Staircase, circa 1940 by Marian Mildred Dale Scott
Marian Scott
Staircase, circa 1940
double-sided oil on canvas
signed on the reverse
24 x 18 in ( 61 x 45.7 cm )
Auction Estimate: $20,000.00 - $30,000.00
Price Realized $19,200.00
Sale date: May 30th 2024
Masters Gallery, Calgary
Private Collection
Sarah Milroy, "Uninvited: Canadian Women Artists in the Modern Moment", Kleinburg, Ontario, 2021, similar work reproduced page 250 ("Stairway", circa 1940, Montreal Museum of Fine Arts)
Over the course of her long career, Scott evolved her style from realism to abstraction as she worked to develop her own personal response to the rapidly evolving art world. While her mature work is dominated by abstraction, Scott began her career by painting very structured landscapes and botanical imagery, followed by a series of human faces with strong linear forms. During the Depression the artist depicted the people of Montreal: scenes of labourers, machinery, and urban life. "Staircase", dating to "circa" 1940, is characteristic of Scott’s style during this time. It portrays a quintessential outdoor spiral staircase of Montreal’s urban housing. The architecture, tree and four figures are painted in the artist’s structured approach, as are the quasi-abstract figures Scott depicted on the reverse of the canvas.

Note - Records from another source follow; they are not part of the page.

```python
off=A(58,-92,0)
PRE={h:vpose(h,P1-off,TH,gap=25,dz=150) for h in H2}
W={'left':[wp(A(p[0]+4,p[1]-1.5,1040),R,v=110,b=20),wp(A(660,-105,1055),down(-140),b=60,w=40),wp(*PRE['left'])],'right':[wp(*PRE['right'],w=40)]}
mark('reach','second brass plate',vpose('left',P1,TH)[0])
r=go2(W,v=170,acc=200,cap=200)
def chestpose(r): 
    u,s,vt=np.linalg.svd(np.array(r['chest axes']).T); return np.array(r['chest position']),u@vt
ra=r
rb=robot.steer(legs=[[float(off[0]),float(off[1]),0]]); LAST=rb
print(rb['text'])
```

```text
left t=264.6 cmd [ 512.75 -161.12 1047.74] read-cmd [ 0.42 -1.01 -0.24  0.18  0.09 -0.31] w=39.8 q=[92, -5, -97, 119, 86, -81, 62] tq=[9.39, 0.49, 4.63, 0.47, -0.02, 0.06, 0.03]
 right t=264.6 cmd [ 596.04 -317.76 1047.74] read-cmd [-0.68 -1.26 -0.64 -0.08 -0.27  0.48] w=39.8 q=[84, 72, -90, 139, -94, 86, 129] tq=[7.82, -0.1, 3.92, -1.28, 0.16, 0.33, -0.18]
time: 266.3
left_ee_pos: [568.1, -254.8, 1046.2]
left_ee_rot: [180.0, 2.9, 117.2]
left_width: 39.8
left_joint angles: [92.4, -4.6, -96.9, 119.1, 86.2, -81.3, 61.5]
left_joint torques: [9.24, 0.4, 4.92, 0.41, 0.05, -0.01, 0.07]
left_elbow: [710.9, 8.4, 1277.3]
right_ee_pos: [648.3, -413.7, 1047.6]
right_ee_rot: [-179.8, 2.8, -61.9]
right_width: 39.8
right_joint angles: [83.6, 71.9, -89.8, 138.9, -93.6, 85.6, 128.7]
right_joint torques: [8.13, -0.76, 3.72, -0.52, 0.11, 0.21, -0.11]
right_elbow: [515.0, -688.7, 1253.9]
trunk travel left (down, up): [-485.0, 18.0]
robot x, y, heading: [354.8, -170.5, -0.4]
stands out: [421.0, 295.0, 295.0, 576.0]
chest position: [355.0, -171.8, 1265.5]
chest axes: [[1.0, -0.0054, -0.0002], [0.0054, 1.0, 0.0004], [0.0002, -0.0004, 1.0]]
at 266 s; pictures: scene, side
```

The year after "Staircase" was completed, in 1941, Scott was the subject of a solo show in Boston. Her style shifted again in 1943 when she was commissioned to paint an enormous mural for McGill University to commemorate their ground-breaking research on the endocrine system, executed in a style referencing ‘scientific symbolism’ or ‘biomorphism’. By the 1960s, Scott’s paintings became increasingly abstract, always maintaining a sense of order, symmetry and repetition.
Share this item with your friends
Marian Mildred Dale Scott
(1906 - 1993) Canadian Group of Painters, RCA
Born Marian Mildred Dale in Montreal, Quebec in 1906, Dale Scott began her artistic training at age eleven at the Art Association of Montreal. She then attended the Ecole des Beaux-Arts in Montreal for three years and continued her training at the Slade School in London, England.
Dale Scott explored a wide range of subjects including landscapes, urban scenes, the human form, botanicals, and geometric abstraction as her career progressed. Her approach was also varied, stressing structure and organization, and then impulsive and gestural.